After doing this repeatedly, numpy.max(points) is typically around .5. In that million samples nothing gets closer to the vertex.
I assume this is correct (and my 27-dimensional intuitions are wildly unreliable anyway). My question is: how much more should I sample in order to have, say a .9 probability of getting a point with a value of a coordinate of .9 or higher? If this turns out to be an unworkable sample, is there any other way I could coax the distribution to give me more extreme points?
 A: Say you have $n=27$ coordinates. The probability that one of them is greater than $q=0.9$ is $n$ times the probability that a particular one of them is greater than $q$, as long as $q\ge\frac12$, since in this case these $n$ events are mutually exclusive.

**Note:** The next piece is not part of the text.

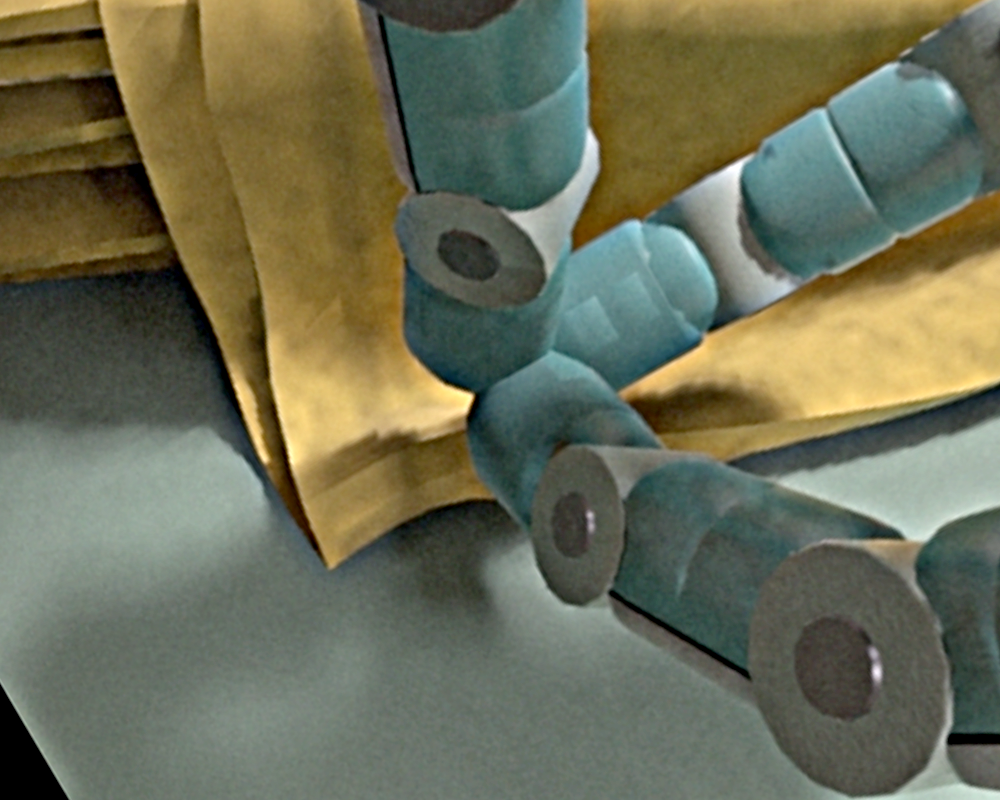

Now the probability density for one coordinate $x_1$ is proportional to $\left(1-x_1\right)^{n-2}$ (since $1-x_1$ is left for the remaining $n-1$ coordinates to sum to in an $(n-2)$-dimensional simplex). The probability for $x_1\gt q$ is thus
\begin{eqnarray*}
\mathsf P\left(x_1\gt q\right)&=&\frac{\int_q^1\left(1-x_1\right)^{n-2}\;\mathrm dx_1}{\int_0^1\left(1-x_1\right)^{n-2}\;\mathrm dx_1}
\\
&=&
\frac{\int_0^{1-q}x_1^{n-2}\;\mathrm dx_1}{\int_0^1x_1^{n-2}\;\mathrm dx_1}
\\
&=&
\left(1-q\right)^{n-1}\;.
\end{eqnarray*}
In your case, with $n=27$ and $q=0.9$, this is $10^{-26}$, so the overall probability is $27\cdot10^{-26}$. To have a $.9$ probability for this to happen, you'd need to draw $k$ samples such that
$$
\left(1-27\cdot10^{-26}\right)^k\le1-0.9\;,
$$
and solving for $k$ yields
\begin{eqnarray*}
k&\ge&\frac{\log(1-0.9)}{\log\left(1-27\cdot10^{-26}\right)}
\\&\simeq&-\frac1{27}10^{26}\log0.1
\\&\simeq&8.5\cdot10^{24}\;.
\end{eqnarray*}
So you'd better start drawing samples right away; the universe might end any time soon.